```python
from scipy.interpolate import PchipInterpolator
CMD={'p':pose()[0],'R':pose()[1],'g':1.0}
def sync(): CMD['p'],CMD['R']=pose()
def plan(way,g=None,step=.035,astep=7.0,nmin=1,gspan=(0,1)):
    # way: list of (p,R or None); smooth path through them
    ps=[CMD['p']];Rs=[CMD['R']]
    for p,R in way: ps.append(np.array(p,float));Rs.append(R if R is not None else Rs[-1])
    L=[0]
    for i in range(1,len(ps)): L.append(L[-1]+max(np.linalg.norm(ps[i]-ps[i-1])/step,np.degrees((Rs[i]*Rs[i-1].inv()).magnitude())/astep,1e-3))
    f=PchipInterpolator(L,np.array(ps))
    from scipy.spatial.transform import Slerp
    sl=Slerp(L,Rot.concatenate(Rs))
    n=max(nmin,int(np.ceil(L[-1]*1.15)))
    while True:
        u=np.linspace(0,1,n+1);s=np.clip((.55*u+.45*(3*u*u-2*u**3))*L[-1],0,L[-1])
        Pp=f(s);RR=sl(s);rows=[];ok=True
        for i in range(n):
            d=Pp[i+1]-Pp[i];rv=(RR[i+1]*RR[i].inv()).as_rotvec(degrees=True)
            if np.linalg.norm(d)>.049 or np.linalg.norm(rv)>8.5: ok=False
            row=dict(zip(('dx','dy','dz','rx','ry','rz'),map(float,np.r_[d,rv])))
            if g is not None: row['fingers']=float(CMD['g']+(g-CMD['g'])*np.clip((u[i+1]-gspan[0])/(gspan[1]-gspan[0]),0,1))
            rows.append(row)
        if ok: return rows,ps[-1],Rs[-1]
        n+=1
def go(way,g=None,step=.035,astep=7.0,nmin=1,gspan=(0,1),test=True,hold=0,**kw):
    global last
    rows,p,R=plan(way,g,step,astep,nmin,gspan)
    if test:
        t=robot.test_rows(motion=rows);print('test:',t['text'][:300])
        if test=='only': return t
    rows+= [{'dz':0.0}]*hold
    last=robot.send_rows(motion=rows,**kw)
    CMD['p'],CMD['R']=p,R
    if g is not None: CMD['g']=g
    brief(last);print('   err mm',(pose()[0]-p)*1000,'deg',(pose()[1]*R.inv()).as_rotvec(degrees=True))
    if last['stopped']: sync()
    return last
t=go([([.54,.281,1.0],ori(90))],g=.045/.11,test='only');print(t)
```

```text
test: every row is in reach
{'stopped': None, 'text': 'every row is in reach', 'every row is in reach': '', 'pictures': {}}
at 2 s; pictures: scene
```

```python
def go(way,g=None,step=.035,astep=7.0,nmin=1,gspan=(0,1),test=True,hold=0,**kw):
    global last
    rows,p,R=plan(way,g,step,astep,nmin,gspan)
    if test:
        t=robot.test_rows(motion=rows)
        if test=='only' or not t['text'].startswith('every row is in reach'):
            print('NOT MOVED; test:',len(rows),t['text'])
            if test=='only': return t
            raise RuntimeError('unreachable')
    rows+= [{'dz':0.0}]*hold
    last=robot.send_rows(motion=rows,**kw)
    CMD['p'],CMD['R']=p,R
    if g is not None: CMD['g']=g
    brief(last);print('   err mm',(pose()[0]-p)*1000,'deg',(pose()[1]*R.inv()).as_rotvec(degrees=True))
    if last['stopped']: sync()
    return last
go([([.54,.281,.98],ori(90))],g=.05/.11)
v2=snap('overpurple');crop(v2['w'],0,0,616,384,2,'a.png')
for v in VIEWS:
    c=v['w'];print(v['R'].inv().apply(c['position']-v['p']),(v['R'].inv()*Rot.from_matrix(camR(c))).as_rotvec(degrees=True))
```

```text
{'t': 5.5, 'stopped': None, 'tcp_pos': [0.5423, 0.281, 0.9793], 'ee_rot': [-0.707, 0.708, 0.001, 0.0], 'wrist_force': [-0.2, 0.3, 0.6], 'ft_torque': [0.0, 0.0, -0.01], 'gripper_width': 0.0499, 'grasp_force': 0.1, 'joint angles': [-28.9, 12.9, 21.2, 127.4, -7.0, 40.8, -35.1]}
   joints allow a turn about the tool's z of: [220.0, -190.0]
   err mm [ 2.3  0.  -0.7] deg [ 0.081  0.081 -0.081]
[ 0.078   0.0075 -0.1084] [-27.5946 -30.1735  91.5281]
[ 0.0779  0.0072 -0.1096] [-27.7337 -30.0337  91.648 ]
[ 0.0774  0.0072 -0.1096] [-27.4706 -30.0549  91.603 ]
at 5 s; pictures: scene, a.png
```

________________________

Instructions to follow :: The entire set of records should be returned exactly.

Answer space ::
```python
from scipy.interpolate import PchipInterpolator
CMD={'p':pose()[0],'R':pose()[1],'g':1.0}
def sync(): CMD['p'],CMD['R']=pose()
def plan(way,g=None,step=.035,astep=7.0,nmin=1,gspan=(0,1)):
    # way: list of (p,R or None); smooth path through them
    ps=[CMD['p']];Rs=[CMD['R']]
    for p,R in way: ps.append(np.array(p,float));Rs.append(R if R is not None else Rs[-1])
    L=[0]
    for i in range(1,len(ps)): L.append(L[-1]+max(np.linalg.norm(ps[i]-ps[i-1])/step,np.degrees((Rs[i]*Rs[i-1].inv()).magnitude())/astep,1e-3))
    f=PchipInterpolator(L,np.array(ps))
    from scipy.spatial.transform import Slerp
    sl=Slerp(L,Rot.concatenate(Rs))
    n=max(nmin,int(np.ceil(L[-1]*1.15)))
    while True:
        u=np.linspace(0,1,n+1);s=np.clip((.55*u+.45*(3*u*u-2*u**3))*L[-1],0,L[-1])
        Pp=f(s);RR=sl(s);rows=[];ok=True
        for i in range(n):
            d=Pp[i+1]-Pp[i];rv=(RR[i+1]*RR[i].inv()).as_rotvec(degrees=True)
            if np.linalg.norm(d)>.049 or np.linalg.norm(rv)>8.5: ok=False
            row=dict(zip(('dx','dy','dz','rx','ry','rz'),map(float,np.r_[d,rv])))
            if g is not None: row['fingers']=float(CMD['g']+(g-CMD['g'])*np.clip((u[i+1]-gspan[0])/(gspan[1]-gspan[0]),0,1))
            rows.append(row)
        if ok: return rows,ps[-1],Rs[-1]
        n+=1
def go(way,g=None,step=.035,astep=7.0,nmin=1,gspan=(0,1),test=True,hold=0,**kw):
    global last
    rows,p,R=plan(way,g,step,astep,nmin,gspan)
    if test:
        t=robot.test_rows(motion=rows);print('test:',t['text'][:300])
        if test=='only': return t
    rows+= [{'dz':0.0}]*hold
    last=robot.send_rows(motion=rows,**kw)
    CMD['p'],CMD['R']=p,R
    if g is not None: CMD['g']=g
    brief(last);print('   err mm',(pose()[0]-p)*1000,'deg',(pose()[1]*R.inv()).as_rotvec(degrees=True))
    if last['stopped']: sync()
    return last
t=go([([.54,.281,1.0],ori(90))],g=.045/.11,test='only');print(t)
```

```text
test: every row is in reach
{'stopped': None, 'text': 'every row is in reach', 'every row is in reach': '', 'pictures': {}}
at 2 s; pictures: scene
```

```python
def go(way,g=None,step=.035,astep=7.0,nmin=1,gspan=(0,1),test=True,hold=0,**kw):
    global last
    rows,p,R=plan(way,g,step,astep,nmin,gspan)
    if test:
        t=robot.test_rows(motion=rows)
        if test=='only' or not t['text'].startswith('every row is in reach'):
            print('NOT MOVED; test:',len(rows),t['text'])
            if test=='only': return t
            raise RuntimeError('unreachable')
    rows+= [{'dz':0.0}]*hold
    last=robot.send_rows(motion=rows,**kw)
    CMD['p'],CMD['R']=p,R
    if g is not None: CMD['g']=g
    brief(last);print('   err mm',(pose()[0]-p)*1000,'deg',(pose()[1]*R.inv()).as_rotvec(degrees=True))
    if last['stopped']: sync()
    return last
go([([.54,.281,.98],ori(90))],g=.05/.11)
v2=snap('overpurple');crop(v2['w'],0,0,616,384,2,'a.png')
for v in VIEWS:
    c=v['w'];print(v['R'].inv().apply(c['position']-v['p']),(v['R'].inv()*Rot.from_matrix(camR(c))).as_rotvec(degrees=True))
```

```text
{'t': 5.5, 'stopped': None, 'tcp_pos': [0.5423, 0.281, 0.9793], 'ee_rot': [-0.707, 0.708, 0.001, 0.0], 'wrist_force': [-0.2, 0.3, 0.6], 'ft_torque': [0.0, 0.0, -0.01], 'gripper_width': 0.0499, 'grasp_force': 0.1, 'joint angles': [-28.9, 12.9, 21.2, 127.4, -7.0, 40.8, -35.1]}
   joints allow a turn about the tool's z of: [220.0, -190.0]
   err mm [ 2.3  0.  -0.7] deg [ 0.081  0.081 -0.081]
[ 0.078   0.0075 -0.1084] [-27.5946 -30.1735  91.5281]
[ 0.0779  0.0072 -0.1096] [-27.7337 -30.0337  91.648 ]
[ 0.0774  0.0072 -0.1096] [-27.4706 -30.0549  91.603 ]
at 5 s; pictures: scene, a.png
```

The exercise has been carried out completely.